The eSafety Commissioner, Julie Inman-Grant, has defended the use of informal channels to flag online content, despite a tribunal finding the practice unlawful in a case that has cost the regulator more than $300,000 in legal fees.
The case centres on a 2024 post on the social media platoform X by Sydney mother Celine Baumgarten, who criticised a Victorian primary school’s “queer club” for students in Years 3 to 6 and identified the teacher involved.
The eSafety office determined the post did not meet the threshold for a formal removal notice under the Online Safety Act.
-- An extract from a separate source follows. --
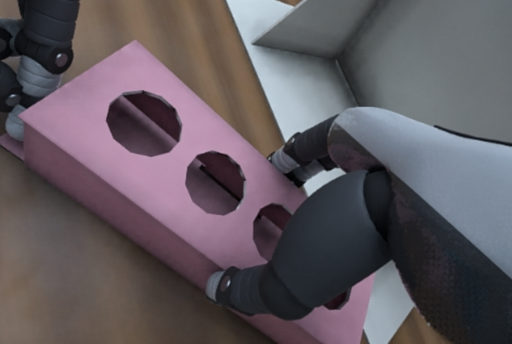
Instead, it issued an informal complaint alert through an online form, which resulted in the post being geo-blocked in Australia.
Baumgarten challenged the decision in the Administrative Review Tribunal (ART), which found in her favour.
During proceedings, evidence was given that X treated the message as a formal takedown notice, in part due to its wording and reference to provisions of the Online Safety Act.
A History of Illegal Notices
The case marked the fourth time the use of informal communication by the eSafety Commissioner has been found to be unlawful by a tribunal or court.The Free Speech Union (FSU)’s director, Reuben Kirkham, said the figures would concern many Australians during a cost-of-living crisis.
“Most Australians will be appalled at how much was wasted,” Kirkham told The Epoch Times.
“There is a need to protect the public from agencies misusing public resources to protect the blushes of people who mismanage government agencies.”
Opposition communications and digital safety spokesperson Sarah Henderson also raised concerns about the use of informal notices.
She said the adult cyber abuse provisions in the Online Safety Act was designed to target serious, targeted harm, not lawful disagreement.
“What the eSafety Commissioner has been doing in approximately hundreds of cases every year ... is issuing notices that don’t comply with the law.”
Henderson said recent court findings made clear that legal authority could not be assumed through the wording of a notice alone.
Investigation Called For
In response, the eSafety Commissioner defended her actions, saying informal notifications were a key tool for regulators and law enforcement.The office said such notices reduce regulatory burden on companies and can enable faster responses to harmful online content.
Inman-Grant also justified the decision to appeal the matter to the Federal Court, saying it sought clarification on whether the complaint notification made to X constituted a reviewable decision under administrative law.
“eSafety has a high success rate in remediating serious online harms,” she added.
Baumgarten said the case demonstrated broader concerns about eSafety office’s approach.
“Their internal process of pressuring social media companies to remove content they deem as harmful has been rendered useless. Using their access to a bottomless pit of taxpayer funds to pursue pointless litigation, eSafety have once again put ideology over safety,” she told The Epoch Times.
“This all started over a video about children being exposed to queer theory at primary school, and I would encourage parents to continue voicing their concerns wherever possible.”